Sus múltiples dedicaciones solidarias no le impidieron seguir estudiando: se anotó en el Instituto San Juan Bosco donde se graduó, poco tiempo antes de la rebelión de 2001, de Profesor de Filosofía y Ciencias de la Educación.
“Éramos demasiado zurdos para la Iglesia y demasiado reformistas para nuestros compañeros de izquierda. Estábamos siempre por los bordes”, recuerda Cristina sobre aquellos tiempos.
Del pesebre al carnaval
Con el Pocho pasa algo parecido a lo que sucede con Darío Santillán. Es tan potente la dignidad de sus últimos gestos que se hace difícil tomar distancia de esas imágenes grabadas a fuego en el ideario popular, convertidas en íconos. Darío sosteniendo la mano del compañero caído en la lucha, abatido por la represión; Pocho sosteniendo el almuerzo de las pibas y los pibes caídos del sistema, empujados por el hambre. Frente a ellos, sus matadores: personeros del poder apagando esas vidas sostén a fuerza de disparos. Tras la tragedia, también en ambos casos, la multiplicación del ejemplo comprometido, la reivindicación de la solidaridad extrema.
Es conocida la forma en la que mataron al Pocho, aquel disparo certero a su garganta cuando el 19 de diciembre de 2001 gritó a la patrulla policial: “¡Bajen las armas, aquí solo hay pibes comiendo!”.

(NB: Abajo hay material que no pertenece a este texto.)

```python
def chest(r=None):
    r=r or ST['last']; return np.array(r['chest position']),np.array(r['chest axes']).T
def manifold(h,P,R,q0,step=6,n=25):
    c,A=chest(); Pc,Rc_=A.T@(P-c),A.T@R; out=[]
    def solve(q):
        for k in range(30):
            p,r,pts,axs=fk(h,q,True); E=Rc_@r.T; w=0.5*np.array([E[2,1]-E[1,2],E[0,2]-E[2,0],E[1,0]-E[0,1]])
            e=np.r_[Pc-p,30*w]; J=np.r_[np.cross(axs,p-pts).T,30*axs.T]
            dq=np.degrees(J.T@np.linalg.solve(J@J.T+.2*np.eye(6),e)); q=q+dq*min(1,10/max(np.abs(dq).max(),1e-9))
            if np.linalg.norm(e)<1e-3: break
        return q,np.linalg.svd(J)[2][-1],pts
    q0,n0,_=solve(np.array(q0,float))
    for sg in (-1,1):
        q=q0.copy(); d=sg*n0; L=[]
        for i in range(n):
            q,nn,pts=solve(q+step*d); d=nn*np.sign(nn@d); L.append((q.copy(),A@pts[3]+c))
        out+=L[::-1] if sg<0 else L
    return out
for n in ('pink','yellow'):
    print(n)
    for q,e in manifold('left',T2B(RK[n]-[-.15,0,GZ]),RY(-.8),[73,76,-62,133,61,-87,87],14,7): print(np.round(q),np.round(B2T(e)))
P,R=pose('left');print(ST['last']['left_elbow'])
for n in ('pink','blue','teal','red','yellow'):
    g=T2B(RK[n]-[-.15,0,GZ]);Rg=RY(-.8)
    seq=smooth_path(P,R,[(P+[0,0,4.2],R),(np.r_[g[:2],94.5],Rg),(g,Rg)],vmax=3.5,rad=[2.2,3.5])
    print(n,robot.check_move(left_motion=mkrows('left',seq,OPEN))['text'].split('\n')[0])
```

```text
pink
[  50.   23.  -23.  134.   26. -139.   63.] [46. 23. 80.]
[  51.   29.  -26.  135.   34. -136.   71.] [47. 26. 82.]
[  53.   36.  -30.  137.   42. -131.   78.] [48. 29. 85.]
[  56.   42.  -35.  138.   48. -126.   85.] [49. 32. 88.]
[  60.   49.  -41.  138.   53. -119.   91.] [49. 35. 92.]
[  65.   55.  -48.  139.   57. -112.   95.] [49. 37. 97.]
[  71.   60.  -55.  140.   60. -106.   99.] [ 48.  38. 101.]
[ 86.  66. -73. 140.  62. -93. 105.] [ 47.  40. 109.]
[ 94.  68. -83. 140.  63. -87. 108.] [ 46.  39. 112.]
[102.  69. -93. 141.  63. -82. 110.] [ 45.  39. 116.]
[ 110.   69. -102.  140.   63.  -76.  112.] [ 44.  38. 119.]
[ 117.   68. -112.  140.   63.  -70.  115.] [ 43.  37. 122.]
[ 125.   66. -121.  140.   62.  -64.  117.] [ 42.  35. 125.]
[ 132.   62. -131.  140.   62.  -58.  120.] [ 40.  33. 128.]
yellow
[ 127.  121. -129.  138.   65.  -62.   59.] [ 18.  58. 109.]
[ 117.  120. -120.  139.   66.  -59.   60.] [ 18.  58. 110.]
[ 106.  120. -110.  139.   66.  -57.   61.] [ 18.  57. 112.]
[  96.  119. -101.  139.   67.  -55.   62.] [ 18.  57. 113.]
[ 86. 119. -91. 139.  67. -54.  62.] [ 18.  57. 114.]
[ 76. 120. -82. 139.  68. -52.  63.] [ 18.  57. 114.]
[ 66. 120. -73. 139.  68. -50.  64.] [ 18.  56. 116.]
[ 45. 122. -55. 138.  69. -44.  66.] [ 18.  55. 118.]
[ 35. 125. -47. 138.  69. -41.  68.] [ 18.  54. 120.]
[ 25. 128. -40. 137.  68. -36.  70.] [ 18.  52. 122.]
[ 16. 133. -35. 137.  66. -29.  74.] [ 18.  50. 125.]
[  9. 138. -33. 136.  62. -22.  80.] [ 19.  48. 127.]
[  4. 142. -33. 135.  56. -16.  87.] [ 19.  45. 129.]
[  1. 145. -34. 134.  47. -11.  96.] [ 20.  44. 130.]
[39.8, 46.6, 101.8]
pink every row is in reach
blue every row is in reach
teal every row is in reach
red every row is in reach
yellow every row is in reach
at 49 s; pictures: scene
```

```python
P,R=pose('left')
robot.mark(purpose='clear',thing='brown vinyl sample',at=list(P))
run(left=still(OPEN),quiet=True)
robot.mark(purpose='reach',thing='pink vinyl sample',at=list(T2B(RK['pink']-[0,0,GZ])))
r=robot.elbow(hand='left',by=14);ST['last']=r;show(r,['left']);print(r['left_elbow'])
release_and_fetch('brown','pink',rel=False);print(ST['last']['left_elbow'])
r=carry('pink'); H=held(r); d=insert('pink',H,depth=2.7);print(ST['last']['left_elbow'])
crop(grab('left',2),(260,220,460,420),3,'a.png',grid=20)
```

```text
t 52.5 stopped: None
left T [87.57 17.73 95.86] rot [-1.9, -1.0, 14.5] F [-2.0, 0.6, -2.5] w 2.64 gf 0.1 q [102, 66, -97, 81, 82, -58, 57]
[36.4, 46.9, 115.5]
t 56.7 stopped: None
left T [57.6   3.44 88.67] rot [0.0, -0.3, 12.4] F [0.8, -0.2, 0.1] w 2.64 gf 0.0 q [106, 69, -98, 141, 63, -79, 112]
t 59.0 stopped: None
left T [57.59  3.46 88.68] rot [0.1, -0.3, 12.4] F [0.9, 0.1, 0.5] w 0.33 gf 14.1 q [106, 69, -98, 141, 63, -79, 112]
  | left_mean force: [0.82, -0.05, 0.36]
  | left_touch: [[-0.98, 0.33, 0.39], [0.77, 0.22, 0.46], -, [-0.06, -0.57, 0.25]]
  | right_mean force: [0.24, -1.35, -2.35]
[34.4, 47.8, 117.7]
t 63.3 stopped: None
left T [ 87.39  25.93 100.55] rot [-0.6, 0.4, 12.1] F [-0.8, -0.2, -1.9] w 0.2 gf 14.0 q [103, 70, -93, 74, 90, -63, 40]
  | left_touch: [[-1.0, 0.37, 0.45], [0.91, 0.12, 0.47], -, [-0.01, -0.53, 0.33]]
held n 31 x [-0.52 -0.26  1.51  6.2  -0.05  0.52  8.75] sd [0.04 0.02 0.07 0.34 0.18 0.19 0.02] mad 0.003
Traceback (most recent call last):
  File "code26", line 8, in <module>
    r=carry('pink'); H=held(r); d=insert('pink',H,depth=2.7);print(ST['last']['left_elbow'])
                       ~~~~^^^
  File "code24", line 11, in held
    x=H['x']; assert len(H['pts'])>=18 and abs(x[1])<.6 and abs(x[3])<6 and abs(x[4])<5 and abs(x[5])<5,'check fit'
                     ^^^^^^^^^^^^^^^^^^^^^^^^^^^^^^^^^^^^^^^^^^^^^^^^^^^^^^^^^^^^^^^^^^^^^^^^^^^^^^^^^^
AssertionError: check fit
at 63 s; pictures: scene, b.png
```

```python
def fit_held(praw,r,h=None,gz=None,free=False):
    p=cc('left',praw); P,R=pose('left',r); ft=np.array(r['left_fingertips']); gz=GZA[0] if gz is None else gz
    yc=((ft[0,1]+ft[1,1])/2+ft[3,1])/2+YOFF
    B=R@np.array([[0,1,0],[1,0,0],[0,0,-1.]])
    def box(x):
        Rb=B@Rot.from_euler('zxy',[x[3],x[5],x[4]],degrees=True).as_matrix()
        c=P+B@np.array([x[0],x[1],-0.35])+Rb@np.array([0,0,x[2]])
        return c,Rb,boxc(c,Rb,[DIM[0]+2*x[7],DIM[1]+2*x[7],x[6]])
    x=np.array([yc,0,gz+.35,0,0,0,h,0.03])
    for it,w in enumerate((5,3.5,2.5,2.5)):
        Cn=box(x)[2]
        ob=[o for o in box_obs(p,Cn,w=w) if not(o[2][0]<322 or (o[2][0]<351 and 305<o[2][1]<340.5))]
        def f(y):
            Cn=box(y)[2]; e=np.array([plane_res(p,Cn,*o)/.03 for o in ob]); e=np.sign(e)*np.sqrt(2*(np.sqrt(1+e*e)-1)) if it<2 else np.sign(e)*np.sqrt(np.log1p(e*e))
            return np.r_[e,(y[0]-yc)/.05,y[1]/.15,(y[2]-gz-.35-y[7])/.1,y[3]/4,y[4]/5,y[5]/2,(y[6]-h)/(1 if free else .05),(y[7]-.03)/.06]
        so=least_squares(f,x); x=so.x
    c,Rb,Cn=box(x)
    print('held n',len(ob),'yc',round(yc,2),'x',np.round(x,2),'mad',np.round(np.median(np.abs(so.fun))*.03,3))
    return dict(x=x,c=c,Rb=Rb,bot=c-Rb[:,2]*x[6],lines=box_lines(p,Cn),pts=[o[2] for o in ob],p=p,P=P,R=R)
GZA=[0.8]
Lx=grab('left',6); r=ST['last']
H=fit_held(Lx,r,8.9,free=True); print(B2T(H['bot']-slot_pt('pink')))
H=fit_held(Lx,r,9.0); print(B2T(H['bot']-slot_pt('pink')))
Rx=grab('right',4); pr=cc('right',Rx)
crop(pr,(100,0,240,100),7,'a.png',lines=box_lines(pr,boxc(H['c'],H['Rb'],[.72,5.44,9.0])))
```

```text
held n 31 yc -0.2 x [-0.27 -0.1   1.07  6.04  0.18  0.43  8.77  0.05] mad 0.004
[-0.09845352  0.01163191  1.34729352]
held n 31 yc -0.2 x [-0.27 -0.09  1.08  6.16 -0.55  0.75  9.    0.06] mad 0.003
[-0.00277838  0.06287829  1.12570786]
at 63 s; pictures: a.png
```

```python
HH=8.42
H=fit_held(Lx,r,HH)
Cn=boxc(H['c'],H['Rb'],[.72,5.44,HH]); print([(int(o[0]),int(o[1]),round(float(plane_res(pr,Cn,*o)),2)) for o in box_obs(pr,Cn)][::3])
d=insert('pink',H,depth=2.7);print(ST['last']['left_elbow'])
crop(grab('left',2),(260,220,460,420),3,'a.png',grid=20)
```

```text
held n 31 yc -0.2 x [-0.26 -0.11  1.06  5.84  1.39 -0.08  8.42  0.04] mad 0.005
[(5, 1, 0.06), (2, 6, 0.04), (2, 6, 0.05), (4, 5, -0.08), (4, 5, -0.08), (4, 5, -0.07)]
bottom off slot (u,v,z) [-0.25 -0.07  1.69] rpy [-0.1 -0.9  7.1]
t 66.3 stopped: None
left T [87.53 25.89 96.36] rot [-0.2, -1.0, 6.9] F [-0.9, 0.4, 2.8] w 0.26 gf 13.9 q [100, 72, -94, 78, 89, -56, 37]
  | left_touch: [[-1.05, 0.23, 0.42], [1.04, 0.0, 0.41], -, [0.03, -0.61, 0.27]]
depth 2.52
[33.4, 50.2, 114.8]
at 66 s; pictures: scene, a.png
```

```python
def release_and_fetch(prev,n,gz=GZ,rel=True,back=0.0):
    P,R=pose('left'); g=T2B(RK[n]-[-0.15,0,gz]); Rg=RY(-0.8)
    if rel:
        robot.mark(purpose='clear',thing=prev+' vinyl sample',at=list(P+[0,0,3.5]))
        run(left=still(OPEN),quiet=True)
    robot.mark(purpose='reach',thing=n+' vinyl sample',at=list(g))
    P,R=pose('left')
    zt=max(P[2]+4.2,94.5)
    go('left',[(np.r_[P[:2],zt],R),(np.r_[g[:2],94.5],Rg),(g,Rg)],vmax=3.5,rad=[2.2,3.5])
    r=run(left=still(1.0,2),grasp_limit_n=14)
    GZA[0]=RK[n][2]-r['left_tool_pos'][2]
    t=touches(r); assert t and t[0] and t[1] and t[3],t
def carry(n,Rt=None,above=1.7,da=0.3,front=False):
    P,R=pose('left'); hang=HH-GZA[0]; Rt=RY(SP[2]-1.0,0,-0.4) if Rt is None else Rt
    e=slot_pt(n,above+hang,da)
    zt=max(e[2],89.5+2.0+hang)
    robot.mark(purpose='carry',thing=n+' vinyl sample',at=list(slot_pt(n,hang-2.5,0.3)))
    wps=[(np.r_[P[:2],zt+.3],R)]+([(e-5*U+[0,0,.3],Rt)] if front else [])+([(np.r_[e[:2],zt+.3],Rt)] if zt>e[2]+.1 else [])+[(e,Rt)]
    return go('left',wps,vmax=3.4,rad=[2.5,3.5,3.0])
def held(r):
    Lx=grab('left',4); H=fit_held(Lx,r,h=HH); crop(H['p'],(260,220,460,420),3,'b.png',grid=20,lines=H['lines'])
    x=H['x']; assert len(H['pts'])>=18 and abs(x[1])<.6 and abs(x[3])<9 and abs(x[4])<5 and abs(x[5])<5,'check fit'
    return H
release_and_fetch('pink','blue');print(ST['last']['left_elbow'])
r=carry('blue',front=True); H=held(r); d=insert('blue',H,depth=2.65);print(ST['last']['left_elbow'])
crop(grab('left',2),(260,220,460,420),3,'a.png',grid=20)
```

Hoy su ejemplo se sigue replicando: hay bibliotecas, agrupaciones sindicales y espacios públicos que lo homenajean. En aquella plaza donde se hizo el pesebre que lo tuvo como el rey mago Baltazar, cada 27 de febrero –la fecha de su cumpleaños– se hacen actividades y festejos que se agrupan bajo la leyenda “El carnaval del Pocho”. La plaza, que en aquellos tiempos era conocía por el nombre de la escuela cercana, ahora se llama Claudio Pocho Lepratti. El nombre puede leerse en cada esquina y en las paredes de las calles aledañas, en carteles y murales que se multiplican por toda la ciudad.